As a prosecutor and as a lawmaker, Kamala is known for her tough demeanour and no-nonsense attitude. But she is no stuck-up snob. Although she loves her Manolo Blahnik heels and Chanel handbags, she has also made news with her casual style. Her penchant for Converse Chuck Taylor sneakers is well known, although some footwear critics say “it is part of a larger challenge to outmoded concepts of femininity”. She was once stopped from entering the senate chamber because she was wearing sneakers.

Kamala loves her wine, a refreshing change in Washington, DC, dominated by teetotallers like Donald Trump and Mike Pence. Even Biden does not drink. Kamala has an account at the Rock Wall Wine Company in Alameda and she loves to pick up her wine by herself whenever she has time.

Kamala is an excellent cook. Her first speciality was scrambled eggs, which she mastered when she was in the third grade. She loved to shape it like a smiling face and top it liberally with cheese. Even as a busy politician, on most Sundays Kamala would cook the family dinner, a tradition which she says she is planning to stick to as much as possible.

Flipping the narrative: Kamala cooks burgers at the Iowa State Fair in August 2019. On most Sundays Kamala prepares the family dinner | Getty Images Flipping the narrative: Kamala cooks burgers at the Iowa State Fair in August 2019. On most Sundays Kamala prepares the family dinner | Getty Images

Kamala’s inherent capability to build and nurture personal relations was one of the reasons Biden picked her as his vice president. He was swayed by her close friendship with his son, Beau, who is no more. While Kamala was serving as California's attorney general, Beau held the office in Delaware. As she faced intense pressure during the housing foreclosure crisis, Beau was one of her closest allies. He launched his own investigation into the scam and shared details with Kamala.

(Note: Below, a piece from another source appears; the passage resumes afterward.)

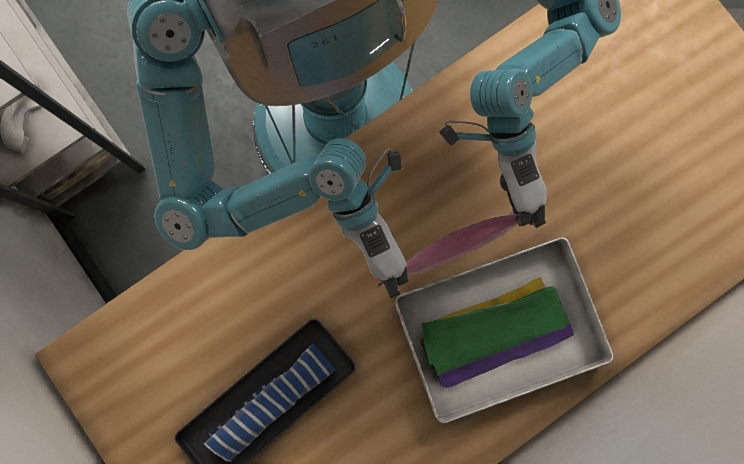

“He had every reason to keep his head down and toe the line," wrote Kamala. "But that wasn’t who Beau was. Beau was a man of principle and courage…. There were periods when I was taking heat, when Beau and I talked every day, sometimes multiple times a day. We had each other’s backs.” They worked together on many other important law enforcement issues such as sex trafficking and gun violence. After Beau’s untimely death from brain tumour, his personal staff prepared a list of about 60 people who should be the first to be informed. Kamala was on that list.

Biden, who values personal relationships, referred to Kamala’s friendship with Beau while naming her as his running mate. “I first met Kamala through my son Beau,” said Biden. “He had enormous respect for her and her work. I thought a lot about that as I made this decision. There is no one’s opinion I valued more than Beau’s and I’m proud to have Kamala standing with me on this campaign.”

As Kamala is on the cusp of making history, her unique life story and heritage are certain to shape her vice presidency. Her father remembers a visit she made to his hometown 50 years ago. “We trudged through the cow dung and rusted iron gates, up-hill and down-hill, along narrow unkempt paths, to the very end of the family property, all in my eagerness to show to the girls the terrain over which I had wandered daily for hours as a boy,” wrote Donald. “Upon reaching the top of a little hill that opened much of that terrain to our full view, Kamala, ever the adventurous and assertive one, suddenly broke from the pack... and took off like a gazelle in Serengeti, leaping over rocks and shrubs and fallen branches, in utter joy and unleashed curiosity, to explore that same enticing terrain.”

As one of the most powerful vice presidents ever, Kamala will be facing even more enticing terrains and exacting challenges in the days to come. If she succeeds, it will redefine American politics.